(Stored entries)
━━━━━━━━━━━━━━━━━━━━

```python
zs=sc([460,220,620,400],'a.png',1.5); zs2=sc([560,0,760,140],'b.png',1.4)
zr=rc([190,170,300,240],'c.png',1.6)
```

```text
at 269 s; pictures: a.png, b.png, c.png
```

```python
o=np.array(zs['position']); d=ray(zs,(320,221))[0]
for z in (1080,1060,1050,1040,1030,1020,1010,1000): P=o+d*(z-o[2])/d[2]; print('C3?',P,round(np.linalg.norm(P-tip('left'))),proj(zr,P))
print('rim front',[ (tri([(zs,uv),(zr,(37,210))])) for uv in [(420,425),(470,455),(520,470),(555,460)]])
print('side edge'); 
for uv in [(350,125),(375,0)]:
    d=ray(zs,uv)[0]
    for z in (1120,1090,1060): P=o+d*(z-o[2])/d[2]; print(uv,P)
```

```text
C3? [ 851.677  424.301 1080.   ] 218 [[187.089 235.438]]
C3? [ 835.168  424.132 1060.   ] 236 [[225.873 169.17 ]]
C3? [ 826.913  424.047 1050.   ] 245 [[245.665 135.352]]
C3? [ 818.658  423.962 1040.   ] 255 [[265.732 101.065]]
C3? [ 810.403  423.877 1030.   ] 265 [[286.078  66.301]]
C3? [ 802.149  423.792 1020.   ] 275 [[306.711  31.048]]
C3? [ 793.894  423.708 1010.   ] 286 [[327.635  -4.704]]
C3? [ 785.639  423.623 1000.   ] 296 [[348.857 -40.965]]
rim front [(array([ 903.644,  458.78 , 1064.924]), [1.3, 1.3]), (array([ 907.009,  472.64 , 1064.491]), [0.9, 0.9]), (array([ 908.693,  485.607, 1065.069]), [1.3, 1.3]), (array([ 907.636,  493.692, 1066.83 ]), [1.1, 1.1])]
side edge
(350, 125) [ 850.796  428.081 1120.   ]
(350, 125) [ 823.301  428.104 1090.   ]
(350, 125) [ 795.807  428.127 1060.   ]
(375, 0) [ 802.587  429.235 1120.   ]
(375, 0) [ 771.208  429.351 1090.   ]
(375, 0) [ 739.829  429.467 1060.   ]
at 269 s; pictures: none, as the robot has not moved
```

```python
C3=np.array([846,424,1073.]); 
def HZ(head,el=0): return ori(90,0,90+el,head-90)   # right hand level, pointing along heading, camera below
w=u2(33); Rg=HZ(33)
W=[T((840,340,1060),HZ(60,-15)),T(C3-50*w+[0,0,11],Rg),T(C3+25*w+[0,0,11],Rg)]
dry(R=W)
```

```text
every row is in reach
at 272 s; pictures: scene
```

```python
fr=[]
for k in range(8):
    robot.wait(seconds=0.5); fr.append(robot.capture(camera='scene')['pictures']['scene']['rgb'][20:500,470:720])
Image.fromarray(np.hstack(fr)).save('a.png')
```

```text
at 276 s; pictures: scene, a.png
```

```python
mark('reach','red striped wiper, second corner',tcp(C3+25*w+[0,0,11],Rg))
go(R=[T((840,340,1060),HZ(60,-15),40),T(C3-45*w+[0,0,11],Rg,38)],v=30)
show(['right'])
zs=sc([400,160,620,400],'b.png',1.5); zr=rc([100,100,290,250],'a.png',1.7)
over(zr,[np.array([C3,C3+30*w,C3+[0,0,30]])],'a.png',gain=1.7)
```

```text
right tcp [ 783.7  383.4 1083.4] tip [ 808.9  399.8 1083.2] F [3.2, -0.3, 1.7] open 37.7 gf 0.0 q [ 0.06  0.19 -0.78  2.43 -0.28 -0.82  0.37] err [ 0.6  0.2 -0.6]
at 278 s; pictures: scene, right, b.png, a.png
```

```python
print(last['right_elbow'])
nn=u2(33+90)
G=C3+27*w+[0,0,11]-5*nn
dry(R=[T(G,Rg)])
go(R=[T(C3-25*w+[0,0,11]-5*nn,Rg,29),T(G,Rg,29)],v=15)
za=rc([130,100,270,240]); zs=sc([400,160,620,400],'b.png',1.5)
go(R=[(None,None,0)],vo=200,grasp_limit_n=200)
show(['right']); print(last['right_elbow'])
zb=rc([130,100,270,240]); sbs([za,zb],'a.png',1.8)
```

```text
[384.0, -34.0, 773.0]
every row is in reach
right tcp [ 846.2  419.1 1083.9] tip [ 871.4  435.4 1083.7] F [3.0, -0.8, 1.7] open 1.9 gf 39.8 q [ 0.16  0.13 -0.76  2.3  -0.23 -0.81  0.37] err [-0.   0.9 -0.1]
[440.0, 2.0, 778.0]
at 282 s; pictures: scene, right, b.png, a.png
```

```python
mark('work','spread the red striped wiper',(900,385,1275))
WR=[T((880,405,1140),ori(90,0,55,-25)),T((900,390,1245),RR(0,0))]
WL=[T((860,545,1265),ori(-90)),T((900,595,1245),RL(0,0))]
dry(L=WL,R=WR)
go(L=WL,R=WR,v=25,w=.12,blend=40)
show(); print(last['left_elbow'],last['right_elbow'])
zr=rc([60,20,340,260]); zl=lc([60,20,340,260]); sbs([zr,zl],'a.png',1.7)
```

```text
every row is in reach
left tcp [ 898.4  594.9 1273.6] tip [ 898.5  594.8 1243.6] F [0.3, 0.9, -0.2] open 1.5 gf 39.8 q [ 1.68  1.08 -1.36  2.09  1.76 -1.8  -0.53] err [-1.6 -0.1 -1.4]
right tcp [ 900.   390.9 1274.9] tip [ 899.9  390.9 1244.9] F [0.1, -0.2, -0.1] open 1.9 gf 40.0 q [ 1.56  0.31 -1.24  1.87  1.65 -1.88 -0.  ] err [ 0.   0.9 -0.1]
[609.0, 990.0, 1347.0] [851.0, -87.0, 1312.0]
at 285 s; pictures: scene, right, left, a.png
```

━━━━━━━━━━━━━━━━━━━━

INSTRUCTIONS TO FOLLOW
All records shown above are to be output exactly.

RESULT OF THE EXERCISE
```python
zs=sc([460,220,620,400],'a.png',1.5); zs2=sc([560,0,760,140],'b.png',1.4)
zr=rc([190,170,300,240],'c.png',1.6)
```

```text
at 269 s; pictures: a.png, b.png, c.png
```

```python
o=np.array(zs['position']); d=ray(zs,(320,221))[0]
for z in (1080,1060,1050,1040,1030,1020,1010,1000): P=o+d*(z-o[2])/d[2]; print('C3?',P,round(np.linalg.norm(P-tip('left'))),proj(zr,P))
print('rim front',[ (tri([(zs,uv),(zr,(37,210))])) for uv in [(420,425),(470,455),(520,470),(555,460)]])
print('side edge'); 
for uv in [(350,125),(375,0)]:
    d=ray(zs,uv)[0]
    for z in (1120,1090,1060): P=o+d*(z-o[2])/d[2]; print(uv,P)
```

```text
C3? [ 851.677  424.301 1080.   ] 218 [[187.089 235.438]]
C3? [ 835.168  424.132 1060.   ] 236 [[225.873 169.17 ]]
C3? [ 826.913  424.047 1050.   ] 245 [[245.665 135.352]]
C3? [ 818.658  423.962 1040.   ] 255 [[265.732 101.065]]
C3? [ 810.403  423.877 1030.   ] 265 [[286.078  66.301]]
C3? [ 802.149  423.792 1020.   ] 275 [[306.711  31.048]]
C3? [ 793.894  423.708 1010.   ] 286 [[327.635  -4.704]]
C3? [ 785.639  423.623 1000.   ] 296 [[348.857 -40.965]]
rim front [(array([ 903.644,  458.78 , 1064.924]), [1.3, 1.3]), (array([ 907.009,  472.64 , 1064.491]), [0.9, 0.9]), (array([ 908.693,  485.607, 1065.069]), [1.3, 1.3]), (array([ 907.636,  493.692, 1066.83 ]), [1.1, 1.1])]
side edge
(350, 125) [ 850.796  428.081 1120.   ]
(350, 125) [ 823.301  428.104 1090.   ]
(350, 125) [ 795.807  428.127 1060.   ]
(375, 0) [ 802.587  429.235 1120.   ]
(375, 0) [ 771.208  429.351 1090.   ]
(375, 0) [ 739.829  429.467 1060.   ]
at 269 s; pictures: none, as the robot has not moved
```

```python
C3=np.array([846,424,1073.]); 
def HZ(head,el=0): return ori(90,0,90+el,head-90)   # right hand level, pointing along heading, camera below
w=u2(33); Rg=HZ(33)
W=[T((840,340,1060),HZ(60,-15)),T(C3-50*w+[0,0,11],Rg),T(C3+25*w+[0,0,11],Rg)]
dry(R=W)
```

```text
every row is in reach
at 272 s; pictures: scene
```

```python
fr=[]
for k in range(8):
    robot.wait(seconds=0.5); fr.append(robot.capture(camera='scene')['pictures']['scene']['rgb'][20:500,470:720])
Image.fromarray(np.hstack(fr)).save('a.png')
```

```text
at 276 s; pictures: scene, a.png
```

```python
mark('reach','red striped wiper, second corner',tcp(C3+25*w+[0,0,11],Rg))
go(R=[T((840,340,1060),HZ(60,-15),40),T(C3-45*w+[0,0,11],Rg,38)],v=30)
show(['right'])
zs=sc([400,160,620,400],'b.png',1.5); zr=rc([100,100,290,250],'a.png',1.7)
over(zr,[np.array([C3,C3+30*w,C3+[0,0,30]])],'a.png',gain=1.7)
```

```text
right tcp [ 783.7  383.4 1083.4] tip [ 808.9  399.8 1083.2] F [3.2, -0.3, 1.7] open 37.7 gf 0.0 q [ 0.06  0.19 -0.78  2.43 -0.28 -0.82  0.37] err [ 0.6  0.2 -0.6]
at 278 s; pictures: scene, right, b.png, a.png
```

```python
print(last['right_elbow'])
nn=u2(33+90)
G=C3+27*w+[0,0,11]-5*nn
dry(R=[T(G,Rg)])
go(R=[T(C3-25*w+[0,0,11]-5*nn,Rg,29),T(G,Rg,29)],v=15)
za=rc([130,100,270,240]); zs=sc([400,160,620,400],'b.png',1.5)
go(R=[(None,None,0)],vo=200,grasp_limit_n=200)
show(['right']); print(last['right_elbow'])
zb=rc([130,100,270,240]); sbs([za,zb],'a.png',1.8)
```

```text
[384.0, -34.0, 773.0]
every row is in reach
right tcp [ 846.2  419.1 1083.9] tip [ 871.4  435.4 1083.7] F [3.0, -0.8, 1.7] open 1.9 gf 39.8 q [ 0.16  0.13 -0.76  2.3  -0.23 -0.81  0.37] err [-0.   0.9 -0.1]
[440.0, 2.0, 778.0]
at 282 s; pictures: scene, right, b.png, a.png
```

```python
mark('work','spread the red striped wiper',(900,385,1275))
WR=[T((880,405,1140),ori(90,0,55,-25)),T((900,390,1245),RR(0,0))]
WL=[T((860,545,1265),ori(-90)),T((900,595,1245),RL(0,0))]
dry(L=WL,R=WR)
go(L=WL,R=WR,v=25,w=.12,blend=40)
show(); print(last['left_elbow'],last['right_elbow'])
zr=rc([60,20,340,260]); zl=lc([60,20,340,260]); sbs([zr,zl],'a.png',1.7)
```

```text
every row is in reach
left tcp [ 898.4  594.9 1273.6] tip [ 898.5  594.8 1243.6] F [0.3, 0.9, -0.2] open 1.5 gf 39.8 q [ 1.68  1.08 -1.36  2.09  1.76 -1.8  -0.53] err [-1.6 -0.1 -1.4]
right tcp [ 900.   390.9 1274.9] tip [ 899.9  390.9 1244.9] F [0.1, -0.2, -0.1] open 1.9 gf 40.0 q [ 1.56  0.31 -1.24  1.87  1.65 -1.88 -0.  ] err [ 0.   0.9 -0.1]
[609.0, 990.0, 1347.0] [851.0, -87.0, 1312.0]
at 285 s; pictures: scene, right, left, a.png
```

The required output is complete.